The original Blade Runner has an overarching narrative that ends up being fairly simple. It sends Deckard off on a breadcrumb-quest to ‘retire’ replicants. It is a movie shaped as much by its style and themes as it is by the plot, which compliments the minimalistic approach.
And although 2049 finds its narrative built off the foundation laid out by the original, it is more ambitious, and far less repetitive in its investigative approach, and has more than one aspect of the movie to follow at once. It retains specific mysteries while creating new ones, and manages to do a good job standing alone.
One main aspect of the 2049 that falls short of the original is the score. Vangelis created a synth-driven, jazzy score that stood out as a main element. It still stands peerless in the sci-fi genre in comparison to the approach Villeneuve took.
Although just like in his recent work in Dunkirk, Hans Zimmer's composition references the original 1982 score whilst subtly forming its own being. The singular thumping gunshot percussion that opens the 1982 film is present and beats through this film like a foreboding advance of fate as other themes reoccur to recreate a sense of melancholy and loss. Zimmer is perfectly able to honour the original score, while placing his own signature, bombastic mark on the film.
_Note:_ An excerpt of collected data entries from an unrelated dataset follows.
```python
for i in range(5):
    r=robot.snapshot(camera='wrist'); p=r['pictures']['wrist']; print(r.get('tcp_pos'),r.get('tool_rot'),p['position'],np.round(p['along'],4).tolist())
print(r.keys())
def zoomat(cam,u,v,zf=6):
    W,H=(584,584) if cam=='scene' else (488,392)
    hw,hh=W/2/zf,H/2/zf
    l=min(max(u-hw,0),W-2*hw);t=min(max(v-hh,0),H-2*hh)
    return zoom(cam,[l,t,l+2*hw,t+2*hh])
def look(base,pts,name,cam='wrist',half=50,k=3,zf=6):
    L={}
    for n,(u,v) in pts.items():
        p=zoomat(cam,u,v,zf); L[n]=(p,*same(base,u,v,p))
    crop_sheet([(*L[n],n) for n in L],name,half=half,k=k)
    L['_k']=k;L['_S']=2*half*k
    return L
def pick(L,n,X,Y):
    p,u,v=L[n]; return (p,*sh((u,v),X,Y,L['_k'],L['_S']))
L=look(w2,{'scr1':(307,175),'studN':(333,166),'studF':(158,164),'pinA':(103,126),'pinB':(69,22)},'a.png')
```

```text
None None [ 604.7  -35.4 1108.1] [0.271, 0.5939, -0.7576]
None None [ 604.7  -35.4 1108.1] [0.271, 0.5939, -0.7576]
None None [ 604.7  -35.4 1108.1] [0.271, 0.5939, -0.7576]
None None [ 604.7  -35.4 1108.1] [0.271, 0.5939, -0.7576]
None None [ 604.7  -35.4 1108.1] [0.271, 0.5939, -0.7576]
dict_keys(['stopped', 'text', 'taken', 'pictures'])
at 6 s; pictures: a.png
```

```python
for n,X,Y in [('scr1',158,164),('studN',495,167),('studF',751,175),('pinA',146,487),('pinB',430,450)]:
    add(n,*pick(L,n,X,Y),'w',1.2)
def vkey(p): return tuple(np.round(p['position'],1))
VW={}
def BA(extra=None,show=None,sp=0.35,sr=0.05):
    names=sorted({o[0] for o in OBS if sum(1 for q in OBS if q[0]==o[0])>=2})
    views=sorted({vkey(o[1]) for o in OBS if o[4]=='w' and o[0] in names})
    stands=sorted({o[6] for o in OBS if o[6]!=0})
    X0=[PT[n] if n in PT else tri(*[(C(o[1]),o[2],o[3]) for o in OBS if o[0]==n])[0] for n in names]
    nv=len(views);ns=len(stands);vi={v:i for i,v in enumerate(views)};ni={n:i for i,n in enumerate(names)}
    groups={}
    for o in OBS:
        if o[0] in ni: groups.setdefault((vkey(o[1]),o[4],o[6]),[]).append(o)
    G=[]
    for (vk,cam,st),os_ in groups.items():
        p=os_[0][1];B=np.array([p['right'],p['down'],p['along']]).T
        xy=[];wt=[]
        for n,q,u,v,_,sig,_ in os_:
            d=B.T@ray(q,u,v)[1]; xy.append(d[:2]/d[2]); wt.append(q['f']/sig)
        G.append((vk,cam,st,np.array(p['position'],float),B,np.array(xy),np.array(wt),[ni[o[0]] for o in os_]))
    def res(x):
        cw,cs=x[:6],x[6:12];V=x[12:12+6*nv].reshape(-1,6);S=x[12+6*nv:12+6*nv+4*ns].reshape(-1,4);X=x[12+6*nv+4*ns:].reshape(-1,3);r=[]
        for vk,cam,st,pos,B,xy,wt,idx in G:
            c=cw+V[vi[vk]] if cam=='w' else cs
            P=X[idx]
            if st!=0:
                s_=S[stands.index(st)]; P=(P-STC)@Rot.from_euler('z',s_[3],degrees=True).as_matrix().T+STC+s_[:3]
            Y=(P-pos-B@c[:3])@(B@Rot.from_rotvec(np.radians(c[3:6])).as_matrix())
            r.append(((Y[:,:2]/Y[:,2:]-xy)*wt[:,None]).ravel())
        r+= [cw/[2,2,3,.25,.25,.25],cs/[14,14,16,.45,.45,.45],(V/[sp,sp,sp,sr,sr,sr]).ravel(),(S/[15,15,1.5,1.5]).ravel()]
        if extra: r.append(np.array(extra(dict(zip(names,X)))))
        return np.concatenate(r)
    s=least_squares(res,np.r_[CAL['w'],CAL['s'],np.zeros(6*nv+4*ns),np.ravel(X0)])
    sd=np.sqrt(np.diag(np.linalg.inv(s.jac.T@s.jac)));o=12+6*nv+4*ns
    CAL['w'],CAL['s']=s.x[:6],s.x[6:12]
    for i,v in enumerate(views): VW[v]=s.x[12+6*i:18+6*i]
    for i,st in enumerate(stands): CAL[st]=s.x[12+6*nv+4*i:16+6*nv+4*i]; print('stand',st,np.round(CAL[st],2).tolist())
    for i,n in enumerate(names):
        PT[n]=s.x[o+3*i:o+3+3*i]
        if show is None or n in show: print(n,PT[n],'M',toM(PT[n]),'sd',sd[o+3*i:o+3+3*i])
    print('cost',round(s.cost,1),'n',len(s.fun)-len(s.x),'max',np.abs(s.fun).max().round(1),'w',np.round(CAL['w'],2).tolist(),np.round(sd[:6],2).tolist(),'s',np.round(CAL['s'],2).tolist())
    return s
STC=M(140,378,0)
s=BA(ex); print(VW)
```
Blade Runner 2049 is not the film audiences have grown accustomed to watching. The pace occasionally puts the plot in the foreground and some story elements are introduced only to drift away to the land of potential sequels. It can easily be misunderstood because it requires consistent attention, a markedly different experience then the action movies we have grown accustomed to watching that feature little more than intervaled explosion scenes. But Villeneuve has managed to create a thoughtful piece of sci-fi, which surpasses the gravitational pull of its inspiration to become a vast improvement of Blade Runner.